Tunisia is widely considered to be the only real success story of the 2011 Arab Uprisings. The first nation to overthrow its repressive dictator, Tunisia has since embarked down a new path of societal progress and social development.

However, Tunisia's transition from an autocracy to the freest and most democratic nation in the Arab world was far from smooth. The nation has been rocked by a series of political assassinations, and dialogue on a proposed new constitution broke down at one point due to disagreements between political factions.

Nevertheless, with the post-uprising Arab world deteriorating into bloodshed around them, Tunisia's leaders were sagacious; negotiating their way to an eventual agreement. After two draft preambles, four full drafts and three long years, Tunisia's guiding document was eventually finalised in January of 2014.

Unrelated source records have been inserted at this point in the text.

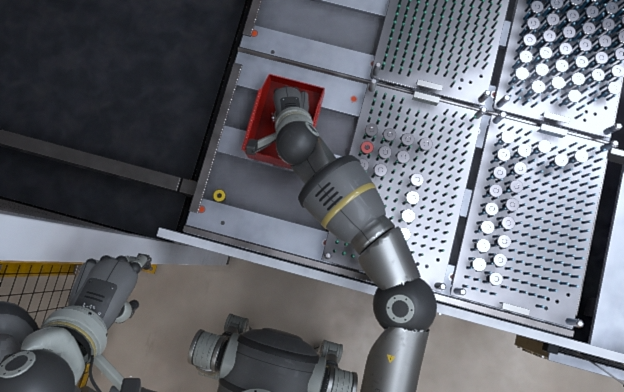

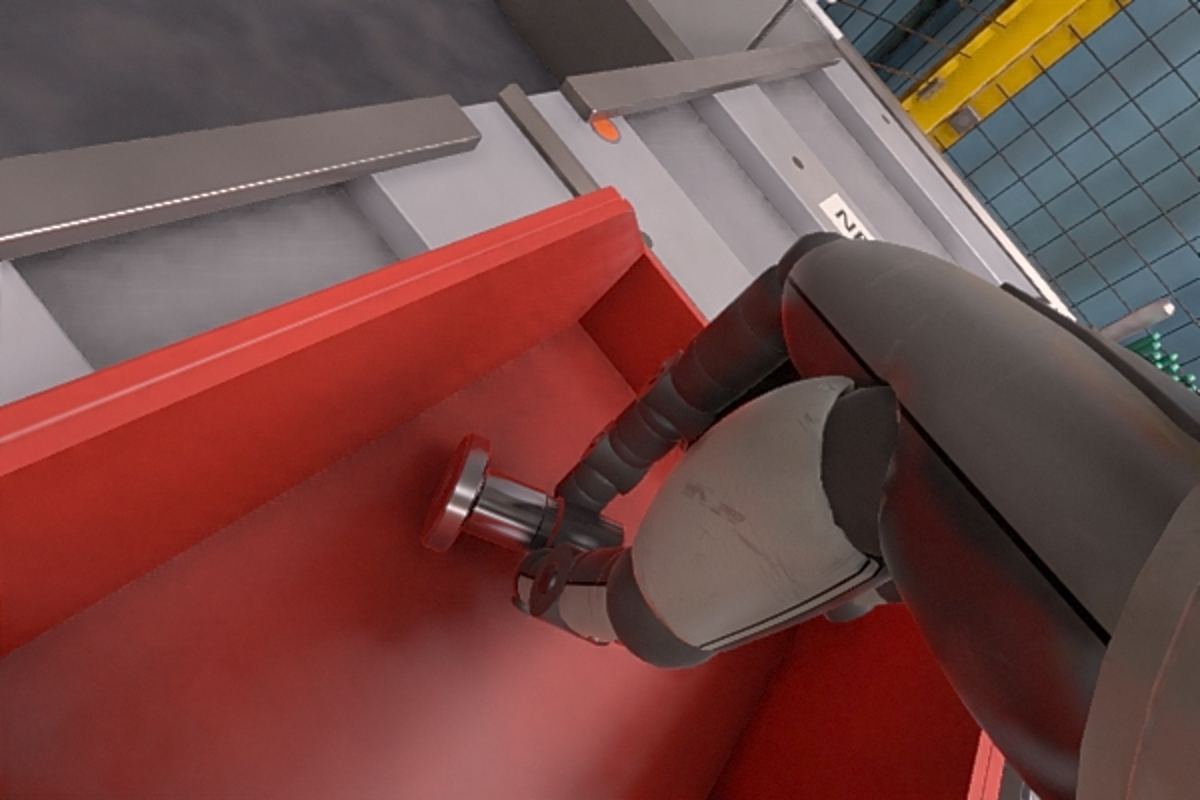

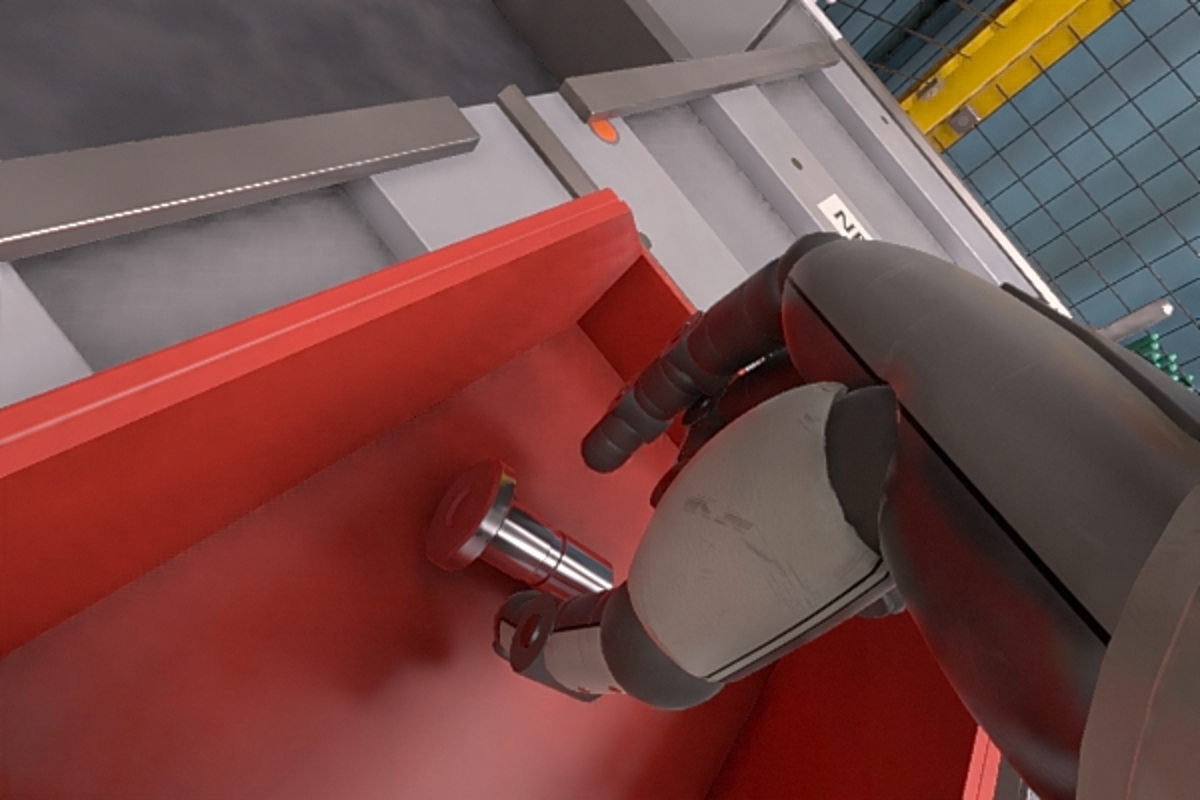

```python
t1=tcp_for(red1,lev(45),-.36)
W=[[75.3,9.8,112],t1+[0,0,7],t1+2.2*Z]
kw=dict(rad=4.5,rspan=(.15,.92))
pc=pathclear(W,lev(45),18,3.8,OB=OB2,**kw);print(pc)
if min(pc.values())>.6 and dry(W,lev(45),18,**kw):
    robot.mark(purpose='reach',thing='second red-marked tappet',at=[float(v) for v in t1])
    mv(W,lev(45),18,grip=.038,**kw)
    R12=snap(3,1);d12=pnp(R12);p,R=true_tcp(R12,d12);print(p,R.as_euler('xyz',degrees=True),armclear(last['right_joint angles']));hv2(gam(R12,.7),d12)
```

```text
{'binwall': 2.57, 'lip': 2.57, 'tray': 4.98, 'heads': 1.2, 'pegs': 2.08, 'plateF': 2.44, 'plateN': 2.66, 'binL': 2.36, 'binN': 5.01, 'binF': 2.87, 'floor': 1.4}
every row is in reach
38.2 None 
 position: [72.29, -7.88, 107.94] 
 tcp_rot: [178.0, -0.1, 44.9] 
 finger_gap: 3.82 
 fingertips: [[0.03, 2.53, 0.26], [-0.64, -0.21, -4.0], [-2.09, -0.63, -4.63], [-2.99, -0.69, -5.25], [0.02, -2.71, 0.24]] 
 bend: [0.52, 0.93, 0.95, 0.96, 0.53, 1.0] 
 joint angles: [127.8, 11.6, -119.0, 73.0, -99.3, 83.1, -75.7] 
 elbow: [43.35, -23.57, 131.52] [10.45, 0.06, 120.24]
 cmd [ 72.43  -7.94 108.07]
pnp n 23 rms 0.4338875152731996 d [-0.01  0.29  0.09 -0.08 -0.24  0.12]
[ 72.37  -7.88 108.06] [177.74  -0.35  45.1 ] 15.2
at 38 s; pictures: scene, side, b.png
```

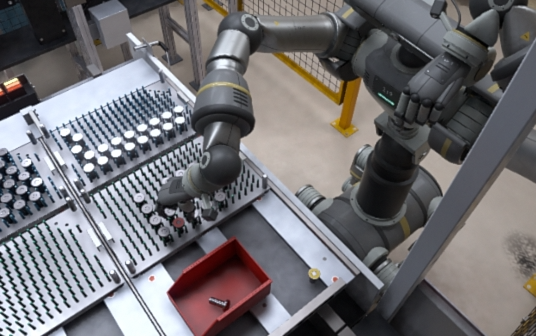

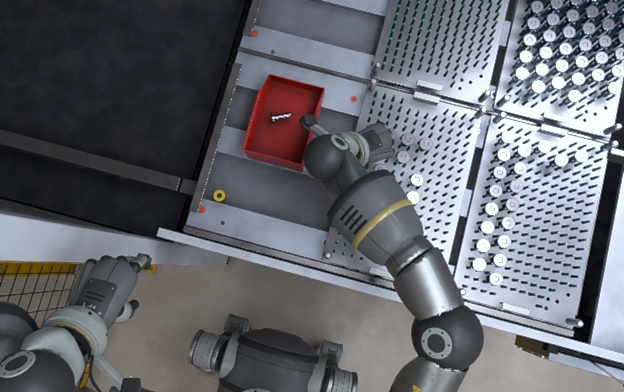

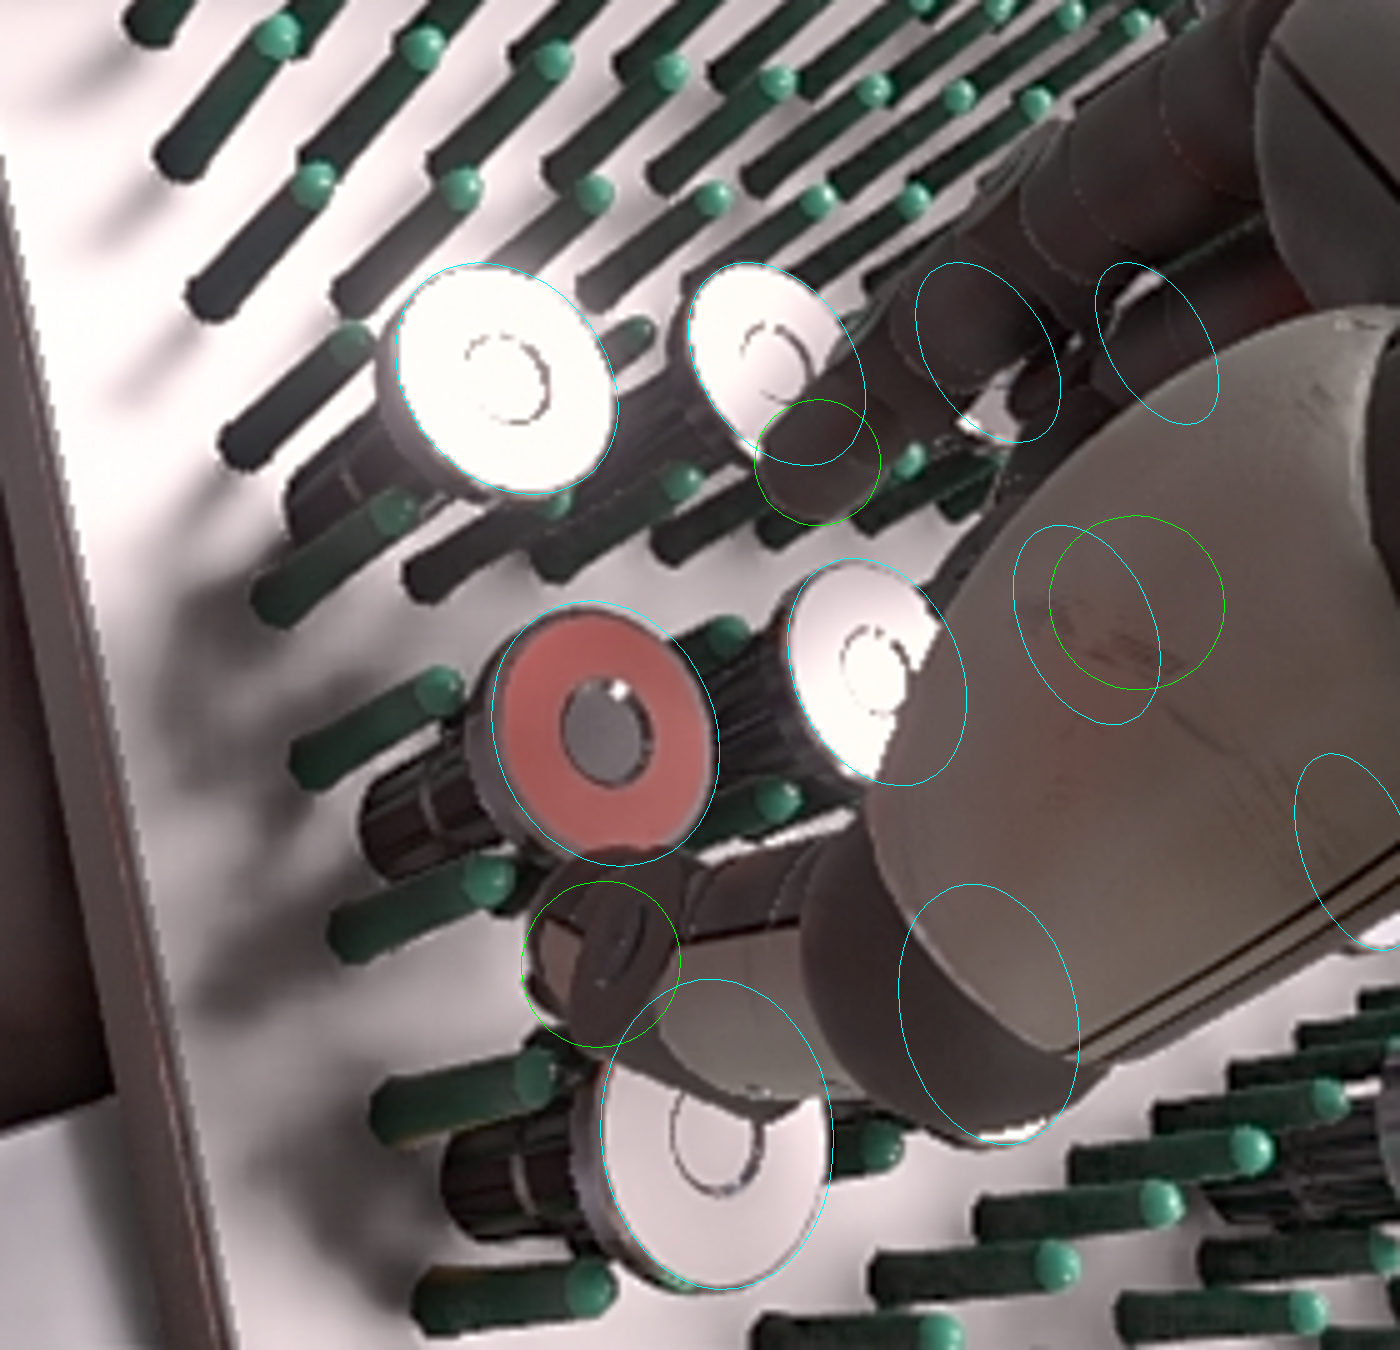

What is remarkable about Tunisia's 2014 constitution, especially in comparison to other nations across the Arab world, is just how liberal and progressive it is. For example, in a region teeming with oppressive theocracies, Article 2 of Tunisia's constitution carefully compromises the role of religion in the political sphere; deliberately leaving the word 'Sharia' out, while implicitly recognising the Islamic heritage of the Tunisian people.

On the whole, this document is widely thought to be the bedrock of Tunisia's continued status as a paragon of freedom and equal rights in the region.

Specifically, it is Article 21 that has the greatest implications in terms of creating a truly fairer nation for all. This article states that 'All citizens, male and female, have equal rights and duties and are equal before the law without any discrimination'; and thus makes Tunisia's constitution pivotal in the broader fight for gender equality across the Arab world.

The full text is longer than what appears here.